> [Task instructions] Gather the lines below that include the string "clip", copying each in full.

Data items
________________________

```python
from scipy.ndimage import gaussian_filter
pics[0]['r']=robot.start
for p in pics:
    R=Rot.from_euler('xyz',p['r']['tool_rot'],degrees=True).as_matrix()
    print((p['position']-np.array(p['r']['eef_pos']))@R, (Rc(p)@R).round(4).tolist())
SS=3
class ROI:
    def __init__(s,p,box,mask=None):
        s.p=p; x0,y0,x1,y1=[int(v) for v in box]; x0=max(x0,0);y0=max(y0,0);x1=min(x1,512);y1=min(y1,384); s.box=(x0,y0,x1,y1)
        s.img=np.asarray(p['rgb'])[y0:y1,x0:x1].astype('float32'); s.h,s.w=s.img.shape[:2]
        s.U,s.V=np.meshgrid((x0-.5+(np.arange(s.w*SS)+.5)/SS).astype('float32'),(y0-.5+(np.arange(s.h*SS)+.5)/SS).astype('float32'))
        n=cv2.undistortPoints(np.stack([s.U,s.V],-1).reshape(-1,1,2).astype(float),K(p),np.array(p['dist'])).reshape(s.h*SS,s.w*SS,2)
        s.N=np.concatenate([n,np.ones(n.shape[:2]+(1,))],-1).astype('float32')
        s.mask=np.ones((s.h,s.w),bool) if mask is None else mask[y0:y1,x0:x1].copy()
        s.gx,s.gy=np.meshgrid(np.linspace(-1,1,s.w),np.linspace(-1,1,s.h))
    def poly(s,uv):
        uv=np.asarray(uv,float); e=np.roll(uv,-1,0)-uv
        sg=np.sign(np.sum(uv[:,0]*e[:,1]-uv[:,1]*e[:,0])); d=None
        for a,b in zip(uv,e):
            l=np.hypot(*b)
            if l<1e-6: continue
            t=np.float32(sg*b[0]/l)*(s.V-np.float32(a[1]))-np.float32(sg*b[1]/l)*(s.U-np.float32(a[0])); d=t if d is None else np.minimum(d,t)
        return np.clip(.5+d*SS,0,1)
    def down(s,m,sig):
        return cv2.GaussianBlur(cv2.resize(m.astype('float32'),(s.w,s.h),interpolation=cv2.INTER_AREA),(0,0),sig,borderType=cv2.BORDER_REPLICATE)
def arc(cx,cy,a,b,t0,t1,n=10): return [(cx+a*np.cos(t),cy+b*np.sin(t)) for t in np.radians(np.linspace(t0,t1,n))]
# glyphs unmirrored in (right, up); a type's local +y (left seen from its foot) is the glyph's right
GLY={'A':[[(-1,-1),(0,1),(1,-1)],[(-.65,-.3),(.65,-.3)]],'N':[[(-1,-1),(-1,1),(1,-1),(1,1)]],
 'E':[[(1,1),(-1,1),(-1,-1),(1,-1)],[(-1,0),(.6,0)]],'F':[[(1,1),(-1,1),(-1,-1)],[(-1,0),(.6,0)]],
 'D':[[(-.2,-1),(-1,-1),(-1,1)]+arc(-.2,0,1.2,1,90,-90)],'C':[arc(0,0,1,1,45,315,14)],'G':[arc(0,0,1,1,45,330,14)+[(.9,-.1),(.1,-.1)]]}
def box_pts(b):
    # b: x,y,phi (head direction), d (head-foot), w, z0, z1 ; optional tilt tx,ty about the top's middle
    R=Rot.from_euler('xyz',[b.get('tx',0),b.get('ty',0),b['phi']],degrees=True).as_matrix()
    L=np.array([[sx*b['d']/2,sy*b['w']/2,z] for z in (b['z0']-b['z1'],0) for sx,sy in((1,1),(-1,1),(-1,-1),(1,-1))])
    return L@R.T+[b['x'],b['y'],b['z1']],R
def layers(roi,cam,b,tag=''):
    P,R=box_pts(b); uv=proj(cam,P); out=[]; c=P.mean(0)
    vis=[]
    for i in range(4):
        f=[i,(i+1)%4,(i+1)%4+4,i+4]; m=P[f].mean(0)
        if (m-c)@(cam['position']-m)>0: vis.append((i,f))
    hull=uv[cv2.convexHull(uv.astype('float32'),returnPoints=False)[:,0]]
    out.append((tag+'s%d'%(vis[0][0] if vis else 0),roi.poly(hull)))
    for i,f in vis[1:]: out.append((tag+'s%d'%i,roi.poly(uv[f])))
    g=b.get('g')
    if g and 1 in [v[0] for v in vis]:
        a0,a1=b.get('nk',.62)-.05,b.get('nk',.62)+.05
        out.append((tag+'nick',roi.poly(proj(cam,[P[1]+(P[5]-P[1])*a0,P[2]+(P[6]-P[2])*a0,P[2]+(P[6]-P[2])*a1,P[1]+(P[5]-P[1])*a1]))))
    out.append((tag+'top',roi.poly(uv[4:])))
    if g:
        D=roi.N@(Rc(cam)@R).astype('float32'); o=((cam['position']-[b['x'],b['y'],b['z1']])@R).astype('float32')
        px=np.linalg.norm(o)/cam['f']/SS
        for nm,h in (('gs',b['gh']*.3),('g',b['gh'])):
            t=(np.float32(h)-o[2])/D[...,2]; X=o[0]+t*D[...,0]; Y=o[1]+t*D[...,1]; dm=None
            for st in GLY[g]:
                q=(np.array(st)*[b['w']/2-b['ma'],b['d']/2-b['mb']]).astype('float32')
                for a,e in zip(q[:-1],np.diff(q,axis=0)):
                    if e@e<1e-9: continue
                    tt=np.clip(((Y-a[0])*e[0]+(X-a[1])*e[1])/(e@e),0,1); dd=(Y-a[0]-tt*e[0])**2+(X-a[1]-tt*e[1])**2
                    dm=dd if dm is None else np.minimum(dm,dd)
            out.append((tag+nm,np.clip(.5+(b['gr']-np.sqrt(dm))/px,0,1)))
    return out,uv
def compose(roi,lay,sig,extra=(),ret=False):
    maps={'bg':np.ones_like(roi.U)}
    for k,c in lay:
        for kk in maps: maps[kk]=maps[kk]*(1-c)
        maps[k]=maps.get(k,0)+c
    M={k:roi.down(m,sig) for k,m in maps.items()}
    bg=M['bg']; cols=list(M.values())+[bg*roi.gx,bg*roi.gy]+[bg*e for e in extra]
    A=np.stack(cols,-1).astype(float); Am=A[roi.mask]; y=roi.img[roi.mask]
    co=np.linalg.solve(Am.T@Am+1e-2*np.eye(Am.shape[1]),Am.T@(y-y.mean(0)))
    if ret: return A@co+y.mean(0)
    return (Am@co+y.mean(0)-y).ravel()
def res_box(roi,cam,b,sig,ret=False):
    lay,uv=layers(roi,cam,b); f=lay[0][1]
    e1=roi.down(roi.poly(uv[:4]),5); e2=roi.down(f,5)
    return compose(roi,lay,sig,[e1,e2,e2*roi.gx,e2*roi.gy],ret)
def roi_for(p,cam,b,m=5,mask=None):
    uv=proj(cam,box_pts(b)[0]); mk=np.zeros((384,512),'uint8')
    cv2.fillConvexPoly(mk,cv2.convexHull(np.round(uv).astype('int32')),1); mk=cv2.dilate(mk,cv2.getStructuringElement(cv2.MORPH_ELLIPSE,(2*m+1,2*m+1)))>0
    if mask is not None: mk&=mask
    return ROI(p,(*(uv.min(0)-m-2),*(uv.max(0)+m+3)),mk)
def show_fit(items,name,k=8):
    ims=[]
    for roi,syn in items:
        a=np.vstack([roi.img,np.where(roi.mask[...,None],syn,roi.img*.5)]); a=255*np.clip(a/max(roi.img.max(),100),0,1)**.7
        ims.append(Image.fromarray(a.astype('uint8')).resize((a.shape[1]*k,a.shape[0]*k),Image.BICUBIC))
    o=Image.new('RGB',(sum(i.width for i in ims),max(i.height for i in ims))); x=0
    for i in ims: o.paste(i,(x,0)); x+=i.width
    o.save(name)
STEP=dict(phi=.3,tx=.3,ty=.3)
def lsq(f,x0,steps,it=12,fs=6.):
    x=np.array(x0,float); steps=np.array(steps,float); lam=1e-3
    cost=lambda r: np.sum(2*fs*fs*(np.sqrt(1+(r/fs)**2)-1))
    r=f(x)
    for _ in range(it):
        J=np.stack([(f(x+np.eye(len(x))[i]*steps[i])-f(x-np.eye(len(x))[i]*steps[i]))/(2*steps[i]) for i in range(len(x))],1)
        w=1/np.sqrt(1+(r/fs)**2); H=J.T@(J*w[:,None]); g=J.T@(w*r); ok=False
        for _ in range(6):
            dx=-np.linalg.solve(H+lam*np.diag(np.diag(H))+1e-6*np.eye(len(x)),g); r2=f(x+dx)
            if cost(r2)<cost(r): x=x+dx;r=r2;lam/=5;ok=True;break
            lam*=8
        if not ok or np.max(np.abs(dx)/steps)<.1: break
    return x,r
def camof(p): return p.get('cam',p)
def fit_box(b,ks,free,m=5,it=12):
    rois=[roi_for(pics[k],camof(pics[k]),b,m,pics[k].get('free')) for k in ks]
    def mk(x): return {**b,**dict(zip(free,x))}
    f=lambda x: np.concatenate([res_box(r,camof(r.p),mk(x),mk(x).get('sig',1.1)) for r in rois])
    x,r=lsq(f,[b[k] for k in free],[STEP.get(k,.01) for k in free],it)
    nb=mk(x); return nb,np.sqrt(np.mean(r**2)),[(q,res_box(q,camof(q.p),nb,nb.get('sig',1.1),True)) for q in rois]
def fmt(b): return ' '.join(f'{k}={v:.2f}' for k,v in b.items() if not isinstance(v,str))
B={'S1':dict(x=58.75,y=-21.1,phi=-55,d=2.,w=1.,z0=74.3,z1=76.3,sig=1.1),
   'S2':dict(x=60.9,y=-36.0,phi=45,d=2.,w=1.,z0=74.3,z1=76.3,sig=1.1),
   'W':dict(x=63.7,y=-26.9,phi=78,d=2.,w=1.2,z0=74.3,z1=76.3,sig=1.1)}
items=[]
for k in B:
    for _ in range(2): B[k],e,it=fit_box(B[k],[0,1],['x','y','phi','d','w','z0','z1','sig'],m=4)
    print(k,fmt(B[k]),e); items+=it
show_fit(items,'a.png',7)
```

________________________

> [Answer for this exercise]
        return np.clip(.5+d*SS,0,1)
                    tt=np.clip(((Y-a[0])*e[0]+(X-a[1])*e[1])/(e@e),0,1); dd=(Y-a[0]-tt*e[0])**2+(X-a[1]-tt*e[1])**2
            out.append((tag+nm,np.clip(.5+(b['gr']-np.sqrt(dm))/px,0,1)))
        a=np.vstack([roi.img,np.where(roi.mask[...,None],syn,roi.img*.5)]); a=255*np.clip(a/max(roi.img.max(),100),0,1)**.7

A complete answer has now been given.